Measuring What Matters

by Sep 13, 2021Get on Board

The most highly functioning boards have established rigorous and targeted reporting that is not burdensome for management to prepare or for directors to read and comment upon. Executives measure, assess, and report on what matters most. Directors are expected to review and be prepared to offer insights, ask questions, challenge assumptions, and make suggestions. Typically, the executive committee develop their own reporting to update directors on the outcomes of their discussions, such as director engagement, director recruitment, etc. Here are some of the more important items to measure.

Implementation of Strategic Plan

Keeping an eye on the implementation of the strategic plan ensures that appropriate actions are executed and allows for nimble adjustments when necessary.  Ideally, the executive team will provide an update on progress against the strategic plan at least once per year.  Directors can then be more involved regarding progress (or lack thereof) and offer suggestions or necessary changes to implementation or revisit the strategic plan.

Financial reporting

The Finance and Audit committee plays an important role in financial reporting. The committee reviews management reporting (from CFO, CEO, ED, etc.) in advance of the overall board. The committee may engage with external auditors and typically reviews the annual budget in advance of seeking board approval. Reporting should include:

  • Forecasts against budget and explanation for variances of +/- 10% to plan
  • Potential losses
  • Status of any capital investments

Risks

Depending on the size of the organization, the Audit and Risk committee will often work with the executive to review areas of risk. The committee and executive can then report jointly to directors on areas such as cyber security risk, status of large technology projects, or reputational risk. The audit committee will also review and can assist with action plans to address marginal or failing audit results.

People

A Human Resources committee, Compensation committee, or a combination of the two, is integral. The committee sets executive compensation, performance measures and targets for the CEO and can advise on all Human Resources matters. This can include health and safety, employee engagement, terminations, EDIA items, succession planning, etc. As the board always has responsibility for CEO or ED succession, it is advisable for the HR committee to lead all activity in this area.  Reporting often includes:

  • Budget for annual compensation program (salary increases, bonuses, cost of living adjustments, equity adjustments, etc.)
  • Employee engagement survey results
  • Cultural surveys
  • Aggregate exit interview data
  • Turnover
  • Executive succession and development

Customer Data and Trends

Some executive teams provide customer data, particularly trending information such as profitability, customer retention, sales, market competition, etc. This may not be required on a regular basis, but situationally, such as following an acquisition, new product launch, etc.

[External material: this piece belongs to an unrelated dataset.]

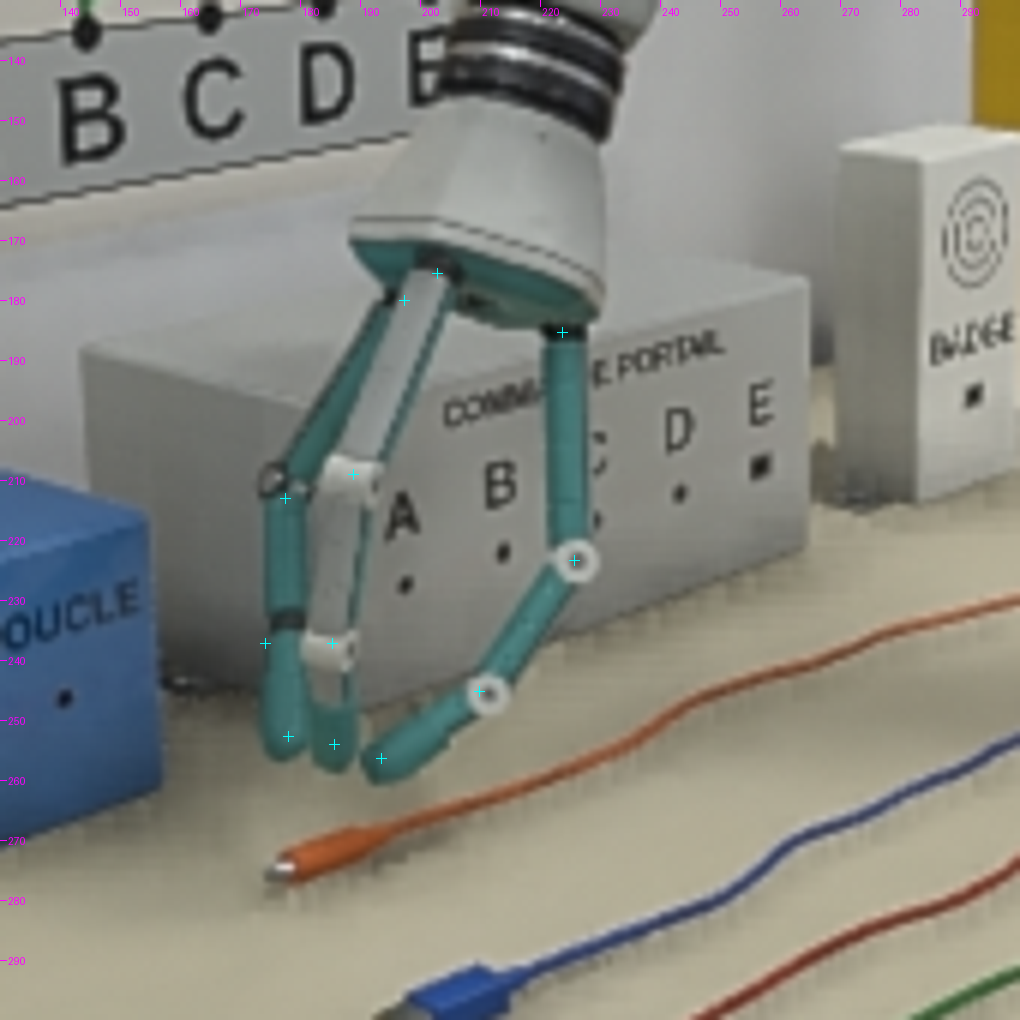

As a director, if you request new or additional reporting, consider if it is necessary for you to fulfill your role, or is it simply interesting. If additional reporting is created, consider what reporting can be discontinued and/or if interim reporting will be sufficient. Remember that additional management reporting will require additional manhours from the organization.

Sometimes a special committee or the Finance and Audit committee will lead a review of reporting and provide recommendations to directors and management to streamline or augment reporting practices. The goal is to measure what matters most, not to measure everything. Remember to be selective and circumspect with reporting.